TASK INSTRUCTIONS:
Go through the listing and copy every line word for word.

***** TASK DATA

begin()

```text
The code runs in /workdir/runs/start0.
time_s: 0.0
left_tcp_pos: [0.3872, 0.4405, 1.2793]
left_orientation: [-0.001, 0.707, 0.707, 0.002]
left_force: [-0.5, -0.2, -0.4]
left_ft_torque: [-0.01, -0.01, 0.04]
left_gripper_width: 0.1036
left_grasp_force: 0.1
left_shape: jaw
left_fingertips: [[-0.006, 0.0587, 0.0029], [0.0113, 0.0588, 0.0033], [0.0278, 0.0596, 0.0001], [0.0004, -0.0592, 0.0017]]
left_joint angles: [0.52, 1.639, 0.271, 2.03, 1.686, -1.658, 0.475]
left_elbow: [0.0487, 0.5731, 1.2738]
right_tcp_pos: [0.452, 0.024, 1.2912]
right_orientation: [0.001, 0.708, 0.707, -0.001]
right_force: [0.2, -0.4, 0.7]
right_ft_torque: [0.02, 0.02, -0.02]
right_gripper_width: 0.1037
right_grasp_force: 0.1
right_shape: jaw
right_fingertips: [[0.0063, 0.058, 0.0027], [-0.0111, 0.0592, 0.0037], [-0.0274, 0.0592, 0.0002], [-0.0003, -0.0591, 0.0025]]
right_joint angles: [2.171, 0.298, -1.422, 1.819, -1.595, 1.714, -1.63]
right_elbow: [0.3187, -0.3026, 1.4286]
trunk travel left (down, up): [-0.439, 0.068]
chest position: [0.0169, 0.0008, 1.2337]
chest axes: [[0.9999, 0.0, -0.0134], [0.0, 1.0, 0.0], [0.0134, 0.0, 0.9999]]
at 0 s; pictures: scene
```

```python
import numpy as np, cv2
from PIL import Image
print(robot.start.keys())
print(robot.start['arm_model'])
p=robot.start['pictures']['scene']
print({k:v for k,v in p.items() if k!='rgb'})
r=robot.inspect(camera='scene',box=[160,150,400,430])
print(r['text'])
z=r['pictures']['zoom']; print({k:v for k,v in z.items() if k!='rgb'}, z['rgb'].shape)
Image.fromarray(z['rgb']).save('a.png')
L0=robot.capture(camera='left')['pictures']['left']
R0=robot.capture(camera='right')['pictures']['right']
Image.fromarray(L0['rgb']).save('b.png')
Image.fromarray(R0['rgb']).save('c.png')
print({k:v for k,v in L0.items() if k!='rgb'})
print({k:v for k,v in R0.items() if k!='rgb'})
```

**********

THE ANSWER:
begin()

```text
The code runs in /workdir/runs/start0.
time_s: 0.0
left_tcp_pos: [0.3872, 0.4405, 1.2793]
left_orientation: [-0.001, 0.707, 0.707, 0.002]
left_force: [-0.5, -0.2, -0.4]
left_ft_torque: [-0.01, -0.01, 0.04]
left_gripper_width: 0.1036
left_grasp_force: 0.1
left_shape: jaw
left_fingertips: [[-0.006, 0.0587, 0.0029], [0.0113, 0.0588, 0.0033], [0.0278, 0.0596, 0.0001], [0.0004, -0.0592, 0.0017]]
left_joint angles: [0.52, 1.639, 0.271, 2.03, 1.686, -1.658, 0.475]
left_elbow: [0.0487, 0.5731, 1.2738]
right_tcp_pos: [0.452, 0.024, 1.2912]
right_orientation: [0.001, 0.708, 0.707, -0.001]
right_force: [0.2, -0.4, 0.7]
right_ft_torque: [0.02, 0.02, -0.02]
right_gripper_width: 0.1037
right_grasp_force: 0.1
right_shape: jaw
right_fingertips: [[0.0063, 0.058, 0.0027], [-0.0111, 0.0592, 0.0037], [-0.0274, 0.0592, 0.0002], [-0.0003, -0.0591, 0.0025]]
right_joint angles: [2.171, 0.298, -1.422, 1.819, -1.595, 1.714, -1.63]
right_elbow: [0.3187, -0.3026, 1.4286]
trunk travel left (down, up): [-0.439, 0.068]
chest position: [0.0169, 0.0008, 1.2337]
chest axes: [[0.9999, 0.0, -0.0134], [0.0, 1.0, 0.0], [0.0134, 0.0, 0.9999]]
at 0 s; pictures: scene
```

```python
import numpy as np, cv2
from PIL import Image
print(robot.start.keys())
print(robot.start['arm_model'])
p=robot.start['pictures']['scene']
print({k:v for k,v in p.items() if k!='rgb'})
r=robot.inspect(camera='scene',box=[160,150,400,430])
print(r['text'])
z=r['pictures']['zoom']; print({k:v for k,v in z.items() if k!='rgb'}, z['rgb'].shape)
Image.fromarray(z['rgb']).save('a.png')
L0=robot.capture(camera='left')['pictures']['left']
R0=robot.capture(camera='right')['pictures']['right']
Image.fromarray(L0['rgb']).save('b.png')
Image.fromarray(R0['rgb']).save('c.png')
print({k:v for k,v in L0.items() if k!='rgb'})
print({k:v for k,v in R0.items() if k!='rgb'})
```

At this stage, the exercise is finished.